細胞生物学:有糸分裂の際のリン酸化によるAPC/C活性化の分子機構
Nature 533, 7602 doi: 10.1038/nature17973
真核生物では、分裂後期促進複合体(APC/C、別名サイクロソーム)は、特異的な細胞周期タンパク質のユビキチン依存的なタンパク質分解を調節して、有糸分裂での染色体分離およびG1期への進入を調整している。APC/Cの触媒活性や異なる細胞周期段階で特定のタンパク質の破壊を指定する能力は、Cdc20およびCdh1という構造的に近縁な2つのコアクチベーターサブユニットとの相互作用によって制御される。コアクチベーターは、基質のデグロンを認識して、コグネイトであるE2に対するAPC/Cの親和性を高める。有糸分裂の際には、サイクリン依存性キナーゼ(Cdk)とポロ様キナーゼ(Plk)がCdc20およびCdh1が仲介するAPC/Cの活性化を制御する。Cdc20がAPC/Cを活性化するためには、APC/Cのサブユニット、特にApc1およびApc3の過剰リン酸化が必要であるが、Cdh1はリン酸化されることでAPC/Cと結合できなくなる。どちらのコアクチベーターも共通のC-boxモチーフおよびIle-Arg尾部モチーフを介してAPC/Cに結合するので、この異なる調節の基礎となる機構は明らかになっておらず、特定のAPC/Cリン酸化部位の役割も分かっていない。今回我々は、低温電子顕微鏡法と生化学的解析を用いて、ヒトAPC/Cがリン酸化を受けることでCdc20によるAPC/Cの制御が可能になる仕組みの分子基盤を明らかにする。
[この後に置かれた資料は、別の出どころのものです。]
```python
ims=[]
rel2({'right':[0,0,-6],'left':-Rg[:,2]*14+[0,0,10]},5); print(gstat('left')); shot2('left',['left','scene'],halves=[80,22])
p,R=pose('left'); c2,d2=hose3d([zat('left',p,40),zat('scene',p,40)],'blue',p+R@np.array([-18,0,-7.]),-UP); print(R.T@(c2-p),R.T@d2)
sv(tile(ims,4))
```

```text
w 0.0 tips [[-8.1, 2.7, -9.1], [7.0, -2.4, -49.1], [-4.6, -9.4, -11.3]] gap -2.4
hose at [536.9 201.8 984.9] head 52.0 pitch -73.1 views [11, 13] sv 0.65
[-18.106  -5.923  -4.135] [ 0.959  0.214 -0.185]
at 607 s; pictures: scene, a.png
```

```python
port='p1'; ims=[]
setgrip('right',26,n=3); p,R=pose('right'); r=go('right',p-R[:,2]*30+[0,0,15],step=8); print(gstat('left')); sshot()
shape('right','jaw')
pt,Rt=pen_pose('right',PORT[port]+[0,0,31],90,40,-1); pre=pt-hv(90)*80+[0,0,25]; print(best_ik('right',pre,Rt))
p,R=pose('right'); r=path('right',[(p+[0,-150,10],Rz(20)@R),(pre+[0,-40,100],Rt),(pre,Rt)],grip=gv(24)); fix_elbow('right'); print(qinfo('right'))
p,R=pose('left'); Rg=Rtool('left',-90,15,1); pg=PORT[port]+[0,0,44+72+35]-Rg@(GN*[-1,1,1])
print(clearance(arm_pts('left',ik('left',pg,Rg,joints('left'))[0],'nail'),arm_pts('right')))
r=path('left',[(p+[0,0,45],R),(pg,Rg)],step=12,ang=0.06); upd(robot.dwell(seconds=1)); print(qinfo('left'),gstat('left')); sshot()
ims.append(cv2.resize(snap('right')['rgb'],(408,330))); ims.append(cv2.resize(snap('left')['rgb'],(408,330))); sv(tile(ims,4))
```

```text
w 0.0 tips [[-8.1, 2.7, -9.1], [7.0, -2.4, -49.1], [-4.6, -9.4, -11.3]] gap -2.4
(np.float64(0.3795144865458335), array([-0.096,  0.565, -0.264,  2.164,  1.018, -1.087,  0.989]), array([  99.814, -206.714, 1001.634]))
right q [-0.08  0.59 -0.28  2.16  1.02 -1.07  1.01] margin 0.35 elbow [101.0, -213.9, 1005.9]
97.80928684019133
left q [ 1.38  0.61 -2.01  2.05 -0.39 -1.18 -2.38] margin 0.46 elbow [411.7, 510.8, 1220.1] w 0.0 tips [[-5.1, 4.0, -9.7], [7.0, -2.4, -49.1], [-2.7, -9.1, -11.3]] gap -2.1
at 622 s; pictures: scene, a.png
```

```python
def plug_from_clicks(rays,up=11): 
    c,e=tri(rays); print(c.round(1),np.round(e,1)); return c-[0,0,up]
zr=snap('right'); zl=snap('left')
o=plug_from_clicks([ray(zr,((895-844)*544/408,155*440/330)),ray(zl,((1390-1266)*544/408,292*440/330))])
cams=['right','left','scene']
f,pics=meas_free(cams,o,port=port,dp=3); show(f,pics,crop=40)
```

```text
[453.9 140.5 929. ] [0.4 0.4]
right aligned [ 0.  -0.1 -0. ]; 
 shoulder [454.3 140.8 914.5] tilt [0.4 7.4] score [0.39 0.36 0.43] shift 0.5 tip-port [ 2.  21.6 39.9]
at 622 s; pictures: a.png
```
Apc1の自己抑制性領域は分子スイッチとして機能し、アポ状態の非リン酸化APC/CはC-box結合部位と相互作用して、APC/CとCdc20との結合を妨げる。この自己抑制性領域がリン酸化すると、APC/CがC-box結合部位から離れる。自己抑制性領域のリン酸化、そしてそれによる自己抑制の解除が効率的に行われるには、Cks(Cdk regulatory subunit)と複合体を形成したCdk–サイクリンがApc3の過剰リン酸化されたループへ動員される必要がある。また、低分子阻害剤であるトシル-L-アルギニンメチルエステルが、APC/CCdh1よりもAPC/CCdc20を選択的に抑制し、C-boxモチーフおよびIle-Arg尾部モチーフの両方の結合部位と相互作用することも分かった。今回の結果から、有糸分裂の際のリン酸化によるAPC/Cの調節機構が明らかになり、この状態の選択的な阻害剤を開発するための論理的根拠が得られた。